Кир прикоснулся к своим — на пальцах заблестели алые капли. Но кожа на руке была самой обычной, и не было боли.

На ладонь упало несколько перьев. Кир огляделся. На плечи, на голову, на порванные в клочья тысячетонные радиаторы и обломки труб, кровавым снегом оседал пух — напоминанием о том, что ещё минуту назад птицы существовали.

Кир огляделся.

Западной арки не было. С небес, на поле с застывшими многогранниками медленно опускался «парус». Куски чёрной ткани кружились и сталкивались. Антенное поле на юге превратилось в свалку покорёженного металла. Полностью уцелела лишь громада Преобразователя, да силовая часть — над реактором по-прежнему полыхало чёрное пламя.
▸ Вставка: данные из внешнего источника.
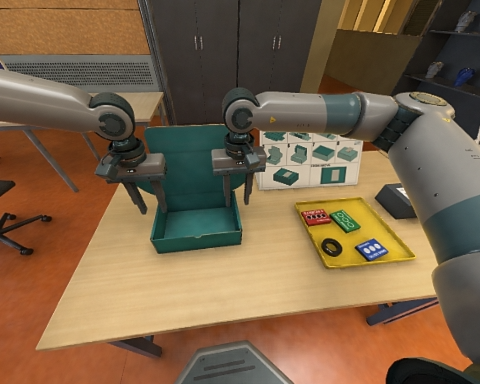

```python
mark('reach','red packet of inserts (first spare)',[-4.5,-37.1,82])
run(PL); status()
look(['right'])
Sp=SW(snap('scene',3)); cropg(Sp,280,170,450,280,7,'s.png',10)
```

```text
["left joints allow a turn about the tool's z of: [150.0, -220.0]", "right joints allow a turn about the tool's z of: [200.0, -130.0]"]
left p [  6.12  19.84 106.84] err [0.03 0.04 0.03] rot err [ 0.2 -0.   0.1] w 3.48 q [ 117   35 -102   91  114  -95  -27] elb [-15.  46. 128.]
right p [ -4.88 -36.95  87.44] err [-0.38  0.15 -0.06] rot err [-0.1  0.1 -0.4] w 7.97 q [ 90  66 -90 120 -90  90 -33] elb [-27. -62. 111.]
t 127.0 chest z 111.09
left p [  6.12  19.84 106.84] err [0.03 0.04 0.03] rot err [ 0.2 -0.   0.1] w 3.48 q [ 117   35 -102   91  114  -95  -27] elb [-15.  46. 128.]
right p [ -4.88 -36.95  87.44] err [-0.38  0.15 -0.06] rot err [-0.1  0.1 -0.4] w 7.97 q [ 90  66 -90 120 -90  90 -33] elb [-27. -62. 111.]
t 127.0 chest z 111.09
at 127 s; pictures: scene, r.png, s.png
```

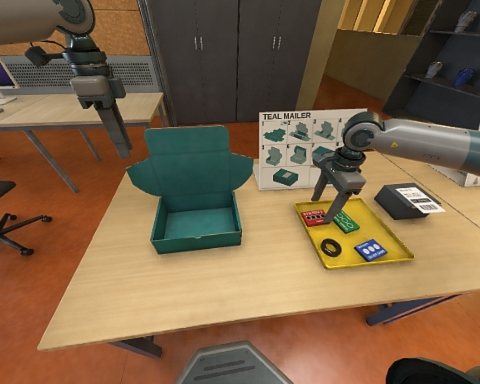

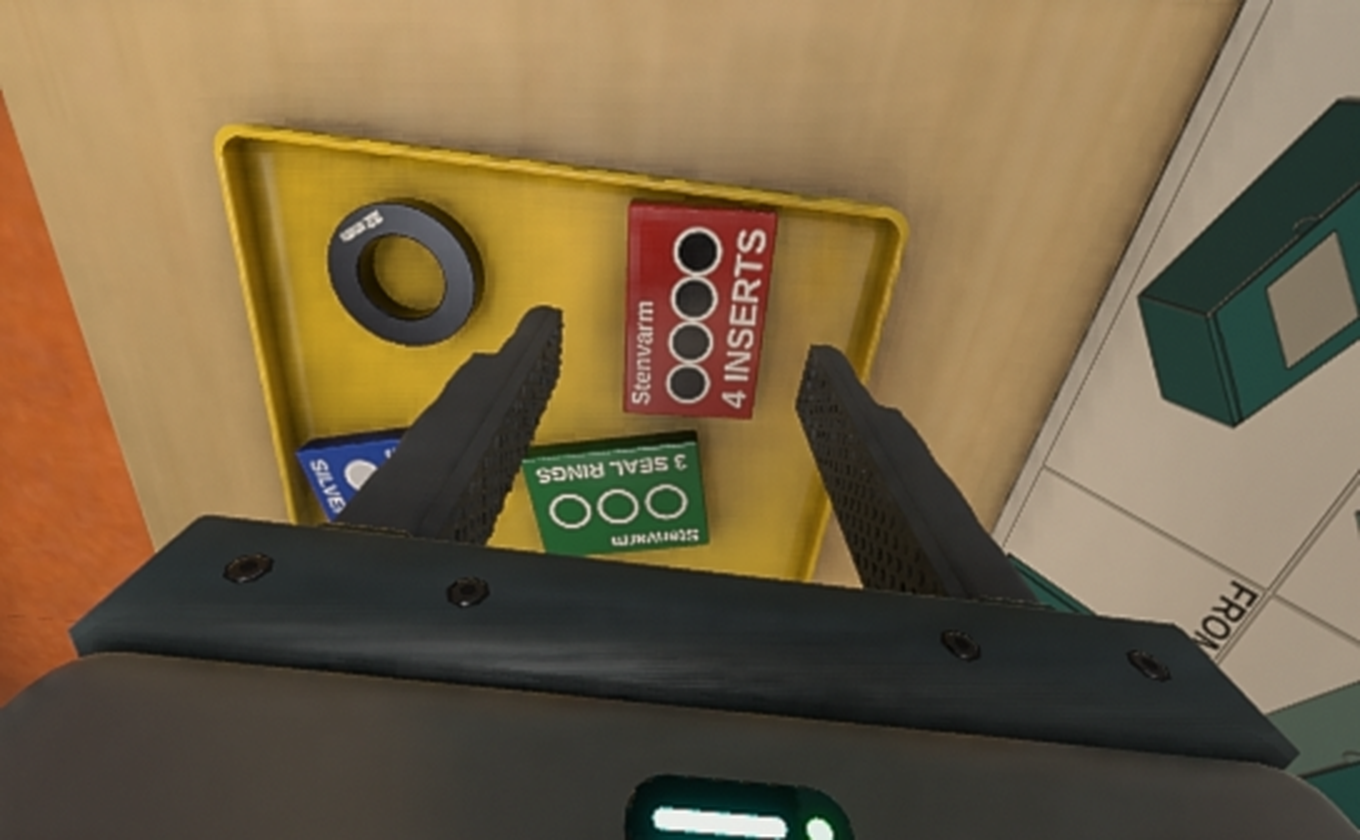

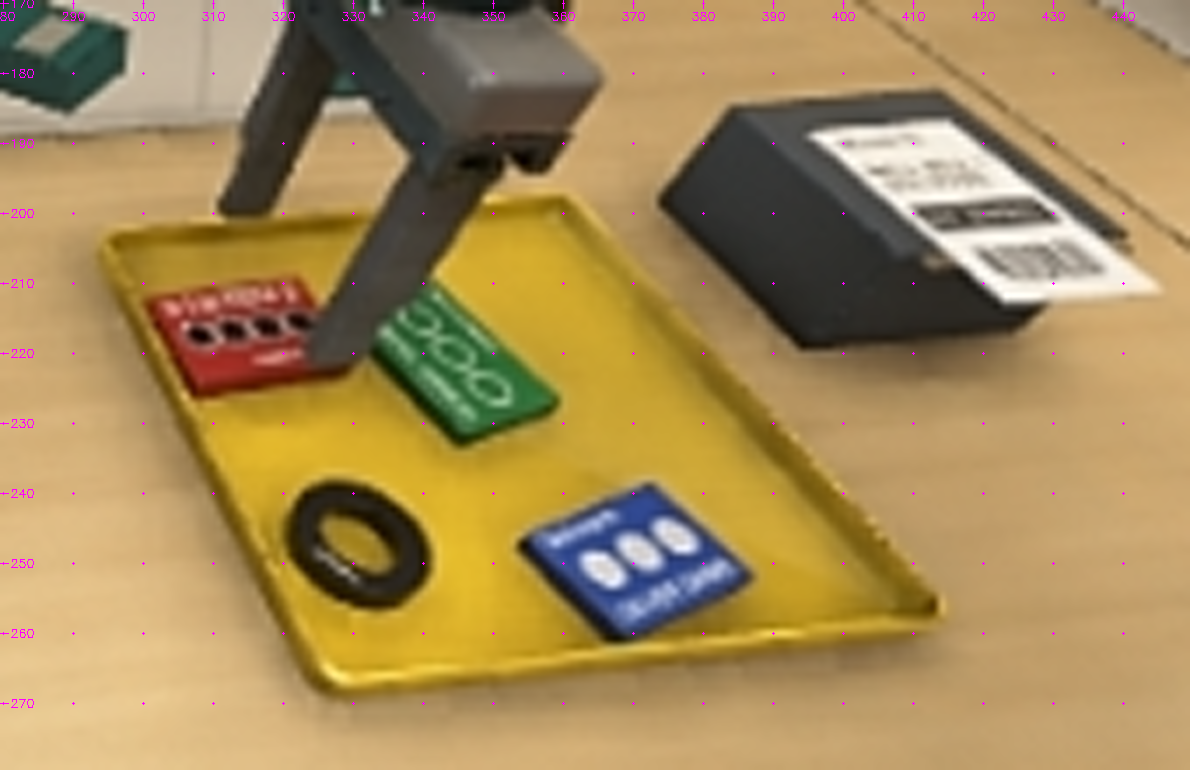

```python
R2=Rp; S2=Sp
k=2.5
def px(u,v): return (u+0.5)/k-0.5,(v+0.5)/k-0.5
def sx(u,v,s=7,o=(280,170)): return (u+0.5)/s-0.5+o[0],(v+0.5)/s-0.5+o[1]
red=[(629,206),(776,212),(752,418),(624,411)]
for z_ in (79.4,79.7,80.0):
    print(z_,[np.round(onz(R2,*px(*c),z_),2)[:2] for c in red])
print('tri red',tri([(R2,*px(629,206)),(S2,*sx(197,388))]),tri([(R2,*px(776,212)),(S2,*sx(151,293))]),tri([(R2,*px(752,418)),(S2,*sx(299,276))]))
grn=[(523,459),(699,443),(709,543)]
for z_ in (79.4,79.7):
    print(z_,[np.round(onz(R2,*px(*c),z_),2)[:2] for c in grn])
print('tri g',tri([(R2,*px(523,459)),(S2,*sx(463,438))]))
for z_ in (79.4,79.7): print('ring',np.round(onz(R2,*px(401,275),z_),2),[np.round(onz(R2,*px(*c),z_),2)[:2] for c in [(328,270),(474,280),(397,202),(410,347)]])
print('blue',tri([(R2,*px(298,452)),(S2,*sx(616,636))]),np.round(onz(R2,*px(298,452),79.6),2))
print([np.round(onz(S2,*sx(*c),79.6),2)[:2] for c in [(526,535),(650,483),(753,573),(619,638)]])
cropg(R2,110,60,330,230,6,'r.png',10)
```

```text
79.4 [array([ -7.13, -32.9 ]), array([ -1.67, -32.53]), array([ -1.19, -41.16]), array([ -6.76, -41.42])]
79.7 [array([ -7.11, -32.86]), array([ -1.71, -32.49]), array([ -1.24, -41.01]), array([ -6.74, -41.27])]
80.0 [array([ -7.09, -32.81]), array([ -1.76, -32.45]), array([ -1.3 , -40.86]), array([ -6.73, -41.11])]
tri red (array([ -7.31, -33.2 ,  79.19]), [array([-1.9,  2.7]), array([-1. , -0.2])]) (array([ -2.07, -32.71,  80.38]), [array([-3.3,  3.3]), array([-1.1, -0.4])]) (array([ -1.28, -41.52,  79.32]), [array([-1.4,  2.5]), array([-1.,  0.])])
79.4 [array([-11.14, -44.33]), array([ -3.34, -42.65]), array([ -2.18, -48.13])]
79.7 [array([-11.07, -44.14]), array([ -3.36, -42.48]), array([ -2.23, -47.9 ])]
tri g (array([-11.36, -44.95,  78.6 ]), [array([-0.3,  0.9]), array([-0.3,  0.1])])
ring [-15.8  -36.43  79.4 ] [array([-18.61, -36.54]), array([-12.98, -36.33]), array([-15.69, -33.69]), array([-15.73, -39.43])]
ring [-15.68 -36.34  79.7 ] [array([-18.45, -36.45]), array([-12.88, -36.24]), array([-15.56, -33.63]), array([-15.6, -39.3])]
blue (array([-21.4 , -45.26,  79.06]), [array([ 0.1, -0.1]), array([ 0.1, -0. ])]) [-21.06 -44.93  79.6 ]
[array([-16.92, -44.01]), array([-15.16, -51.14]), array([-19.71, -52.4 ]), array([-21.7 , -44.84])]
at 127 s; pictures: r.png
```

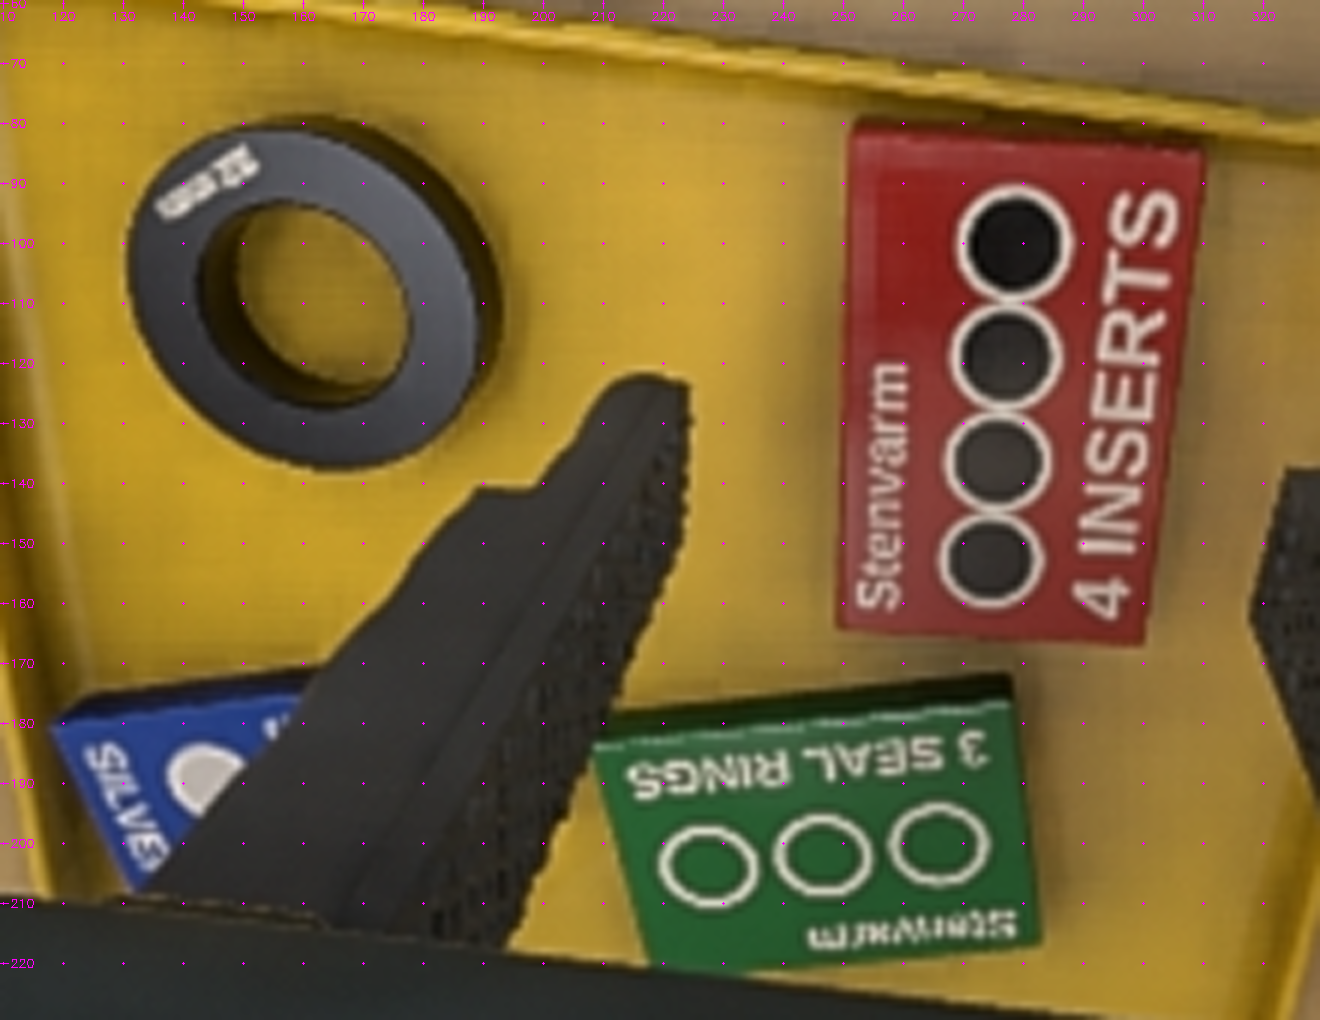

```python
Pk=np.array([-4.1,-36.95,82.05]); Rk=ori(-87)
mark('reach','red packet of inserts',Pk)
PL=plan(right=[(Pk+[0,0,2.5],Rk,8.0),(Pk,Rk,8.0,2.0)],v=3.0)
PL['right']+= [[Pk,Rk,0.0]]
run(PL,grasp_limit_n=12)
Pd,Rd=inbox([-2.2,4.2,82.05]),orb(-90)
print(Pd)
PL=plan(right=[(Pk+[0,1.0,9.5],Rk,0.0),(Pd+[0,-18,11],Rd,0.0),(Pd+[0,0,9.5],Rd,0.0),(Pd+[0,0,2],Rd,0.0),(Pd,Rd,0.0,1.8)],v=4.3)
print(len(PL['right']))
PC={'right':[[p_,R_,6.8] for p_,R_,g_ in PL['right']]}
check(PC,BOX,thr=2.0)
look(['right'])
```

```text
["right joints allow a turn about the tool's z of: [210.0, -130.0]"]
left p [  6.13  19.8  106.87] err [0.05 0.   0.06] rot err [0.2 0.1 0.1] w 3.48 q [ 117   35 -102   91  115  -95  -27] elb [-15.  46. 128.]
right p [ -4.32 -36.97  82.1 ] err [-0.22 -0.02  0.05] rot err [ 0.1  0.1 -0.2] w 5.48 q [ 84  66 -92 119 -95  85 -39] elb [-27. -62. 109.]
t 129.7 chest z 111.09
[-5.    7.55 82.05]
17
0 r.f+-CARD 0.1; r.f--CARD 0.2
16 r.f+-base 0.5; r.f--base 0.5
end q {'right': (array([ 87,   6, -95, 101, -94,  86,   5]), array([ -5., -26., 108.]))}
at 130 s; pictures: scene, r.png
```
«Вот и всё… Нет больше Станции, и нет надоедливой жизни…»

Кир протянул руку к Эйприл — и сразу одёрнул, лишь только увидел её плечо. На коже вздулись волдыри, а из трещин сочилась сукровица. Девушка повела головой, и на землю посыпалась ржавая труха — всё, что осталось от огненно-рыжих волос. Она попыталась встать, и упала.

Кир, как мог осторожно, перевернул девчонку на спину. Морщась от боли, она часто моргала веками, лишёнными ресниц.

Распухшие и полопавшиеся губы что-то сказали.

— Что? Повтори!

С третьего раза Кир прочёл по губам: «Вода».

— Я сейчас принесу!

Губы снова зашевелились.

Что? «Океан»? Я правильно понял?

Она повторила:

— Да, океан…

Кир опустил Эйприл у кромки прибоя. Спуск по шаткой лестнице с девушкой на руках вспоминать не хотелось — несколько ржавых ступеней рассыпались прямо у него под ногой.

Побережье было усеяно окровавленными кусочками: клювастыми головами, крыльями, лапками — тем, что осталось о чаек. На таком расстоянии волне недоставало сил, чтобы превращать всё живое в пыль. В бухте, кверху брюхом плавали рыбы.